ニコル
 冷静になり考えた。この事は決して小さな一歩ではないと思えた。少し悩みつつも、長瀬は山口に報告に向かった。

 パトカーのガラスをかるく三回ノックした。それをきっかけにパワーウィンドウが、ほんの数センチだけ下がった。そこから横目で山口は長瀬を見た。
 「どうした?」
 「山口さん、電話が遂にかかりました。」
 長瀬のその言葉を聞くと、パワーウィンドウがさらにもう数センチ下がった。
 「本当か?詳しく教えろ。」
 山口のその表情に長瀬は達成感のようなものを感じた。少しだけ声が張った感じになった。
 「はいっ。電話がかかった生徒の名前は“大黒ハヤテ”君です。」
 山口の隣に座っていた真生が、その言葉に反応した。
 「“大黒ハヤテ”?その子は何年生ですか?」
 長瀬は自分の話を途中で止められたのが面白くなかった。だから、真生の話は無視してそのまま話を続けようとした。

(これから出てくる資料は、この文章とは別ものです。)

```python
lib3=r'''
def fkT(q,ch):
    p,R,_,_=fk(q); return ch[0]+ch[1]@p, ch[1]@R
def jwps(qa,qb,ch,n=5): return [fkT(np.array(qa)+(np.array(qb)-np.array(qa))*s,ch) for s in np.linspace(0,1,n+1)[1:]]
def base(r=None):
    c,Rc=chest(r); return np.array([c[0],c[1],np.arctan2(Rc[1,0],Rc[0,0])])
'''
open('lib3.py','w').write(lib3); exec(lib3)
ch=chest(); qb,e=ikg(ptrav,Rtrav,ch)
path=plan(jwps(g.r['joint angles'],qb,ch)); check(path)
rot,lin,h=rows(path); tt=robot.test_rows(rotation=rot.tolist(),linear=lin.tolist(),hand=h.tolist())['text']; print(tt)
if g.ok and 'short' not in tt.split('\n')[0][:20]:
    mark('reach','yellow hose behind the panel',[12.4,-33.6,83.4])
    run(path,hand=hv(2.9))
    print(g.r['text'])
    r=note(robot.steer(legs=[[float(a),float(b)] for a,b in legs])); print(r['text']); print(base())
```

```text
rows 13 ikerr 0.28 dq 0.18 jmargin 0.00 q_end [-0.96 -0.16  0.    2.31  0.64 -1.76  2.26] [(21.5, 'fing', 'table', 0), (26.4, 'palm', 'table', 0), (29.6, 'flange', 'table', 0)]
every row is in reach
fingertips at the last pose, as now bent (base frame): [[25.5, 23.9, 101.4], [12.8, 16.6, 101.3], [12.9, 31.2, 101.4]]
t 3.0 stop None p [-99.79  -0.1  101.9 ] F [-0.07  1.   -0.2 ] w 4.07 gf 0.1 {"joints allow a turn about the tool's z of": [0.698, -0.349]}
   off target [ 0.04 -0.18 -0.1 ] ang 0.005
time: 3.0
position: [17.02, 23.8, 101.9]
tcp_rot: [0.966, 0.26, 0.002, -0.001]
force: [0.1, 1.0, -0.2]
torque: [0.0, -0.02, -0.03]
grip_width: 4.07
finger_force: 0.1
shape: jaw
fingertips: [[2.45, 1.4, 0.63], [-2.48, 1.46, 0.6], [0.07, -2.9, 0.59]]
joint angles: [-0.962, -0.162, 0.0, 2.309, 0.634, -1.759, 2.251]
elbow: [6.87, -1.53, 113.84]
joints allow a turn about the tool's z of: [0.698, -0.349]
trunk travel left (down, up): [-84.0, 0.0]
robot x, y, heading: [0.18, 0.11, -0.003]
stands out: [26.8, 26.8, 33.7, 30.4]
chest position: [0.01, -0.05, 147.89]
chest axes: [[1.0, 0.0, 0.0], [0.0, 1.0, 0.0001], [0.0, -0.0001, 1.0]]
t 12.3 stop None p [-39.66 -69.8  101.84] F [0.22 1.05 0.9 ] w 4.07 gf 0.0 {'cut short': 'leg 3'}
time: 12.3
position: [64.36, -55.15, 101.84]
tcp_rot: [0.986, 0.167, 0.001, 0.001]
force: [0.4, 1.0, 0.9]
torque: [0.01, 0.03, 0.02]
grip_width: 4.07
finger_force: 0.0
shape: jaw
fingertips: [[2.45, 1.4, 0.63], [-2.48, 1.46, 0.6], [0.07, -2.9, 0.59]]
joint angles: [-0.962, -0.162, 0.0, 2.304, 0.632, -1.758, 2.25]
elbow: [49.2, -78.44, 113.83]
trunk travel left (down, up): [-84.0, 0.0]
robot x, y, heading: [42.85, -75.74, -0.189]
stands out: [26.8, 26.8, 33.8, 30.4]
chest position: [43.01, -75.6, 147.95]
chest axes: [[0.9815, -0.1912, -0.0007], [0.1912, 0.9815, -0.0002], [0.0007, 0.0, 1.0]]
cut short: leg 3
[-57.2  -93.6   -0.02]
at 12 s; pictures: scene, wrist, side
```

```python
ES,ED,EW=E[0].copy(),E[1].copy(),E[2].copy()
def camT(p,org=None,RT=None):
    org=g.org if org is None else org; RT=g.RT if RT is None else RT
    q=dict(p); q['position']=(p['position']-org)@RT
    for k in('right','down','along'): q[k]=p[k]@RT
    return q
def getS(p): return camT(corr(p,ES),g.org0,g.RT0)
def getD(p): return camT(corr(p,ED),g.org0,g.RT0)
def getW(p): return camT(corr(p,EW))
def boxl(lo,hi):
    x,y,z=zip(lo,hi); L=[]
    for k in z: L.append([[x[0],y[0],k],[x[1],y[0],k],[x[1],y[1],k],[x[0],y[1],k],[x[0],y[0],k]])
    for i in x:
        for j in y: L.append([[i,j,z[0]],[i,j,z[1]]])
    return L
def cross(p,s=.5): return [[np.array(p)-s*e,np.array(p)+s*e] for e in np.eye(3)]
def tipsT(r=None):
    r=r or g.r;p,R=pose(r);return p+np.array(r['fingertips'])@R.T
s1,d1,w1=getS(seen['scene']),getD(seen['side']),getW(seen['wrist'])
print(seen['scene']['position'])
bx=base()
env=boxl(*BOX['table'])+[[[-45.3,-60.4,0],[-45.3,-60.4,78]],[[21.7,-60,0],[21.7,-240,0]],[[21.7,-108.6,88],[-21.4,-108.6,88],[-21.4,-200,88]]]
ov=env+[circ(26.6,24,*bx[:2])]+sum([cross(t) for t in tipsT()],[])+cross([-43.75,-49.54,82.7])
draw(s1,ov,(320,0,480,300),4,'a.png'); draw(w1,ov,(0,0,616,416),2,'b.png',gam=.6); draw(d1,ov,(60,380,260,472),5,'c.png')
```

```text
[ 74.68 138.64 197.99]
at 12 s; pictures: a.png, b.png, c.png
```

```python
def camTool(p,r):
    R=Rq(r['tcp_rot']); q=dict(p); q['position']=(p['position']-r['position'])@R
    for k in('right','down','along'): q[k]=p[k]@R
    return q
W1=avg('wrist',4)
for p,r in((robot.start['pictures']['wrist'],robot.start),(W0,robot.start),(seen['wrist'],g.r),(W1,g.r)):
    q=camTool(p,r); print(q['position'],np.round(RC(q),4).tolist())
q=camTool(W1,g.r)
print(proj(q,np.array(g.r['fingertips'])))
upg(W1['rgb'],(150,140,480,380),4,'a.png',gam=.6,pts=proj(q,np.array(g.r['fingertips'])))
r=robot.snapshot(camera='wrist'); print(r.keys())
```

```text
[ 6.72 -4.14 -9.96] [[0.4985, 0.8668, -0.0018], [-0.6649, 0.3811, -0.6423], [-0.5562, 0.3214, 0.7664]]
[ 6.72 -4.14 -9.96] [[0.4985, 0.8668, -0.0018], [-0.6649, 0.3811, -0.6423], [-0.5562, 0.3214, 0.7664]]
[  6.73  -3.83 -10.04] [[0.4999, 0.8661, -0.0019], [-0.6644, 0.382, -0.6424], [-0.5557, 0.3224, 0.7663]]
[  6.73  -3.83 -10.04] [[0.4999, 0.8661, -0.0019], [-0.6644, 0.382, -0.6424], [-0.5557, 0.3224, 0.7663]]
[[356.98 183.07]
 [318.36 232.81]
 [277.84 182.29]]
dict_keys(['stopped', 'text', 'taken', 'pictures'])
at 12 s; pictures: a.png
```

 「あのね。お兄さんは今、仕事の話をしているんだよ。だから、ちょっと黙っていてくれるかな?それで続きですが・・・。」
 山口は真生の気持ちを代弁するかのように、同じ質問を長瀬にした。
 「それで、その生徒は何年生なんだ?」
 山口にそう言われたら、長瀬に断る術はなかった。
 「あ、はい。三年生です。」
 「三年生だそうだよ。何か心当たりがあるのかい?」
 山口がそう伝える前に、真生は次の質問をしてきた。
 「三年生?三年何組ですか?」
 また、同じように山口に言われたら敵わない、そう思い、今度は素直に真生の質問に答えた。
 「二組だよ。それがどうかしたのかな?」
 「二組は私のクラスなんですっ。」
 山口の膝に思わず手を置いて、思い切り身を乗り出した。そして、勢いよく真生は答えた。
 「ハヤテは無事なんですか?」
 その質問に、長瀬は少し沈黙し、どう答えるか思案した。
 「きっと無事だと思うよ。ただ、今は電話に出てくれないんだ・・・。」
 長瀬のその言葉に、真生は自分の携帯を取り出しボタンを素早く押した。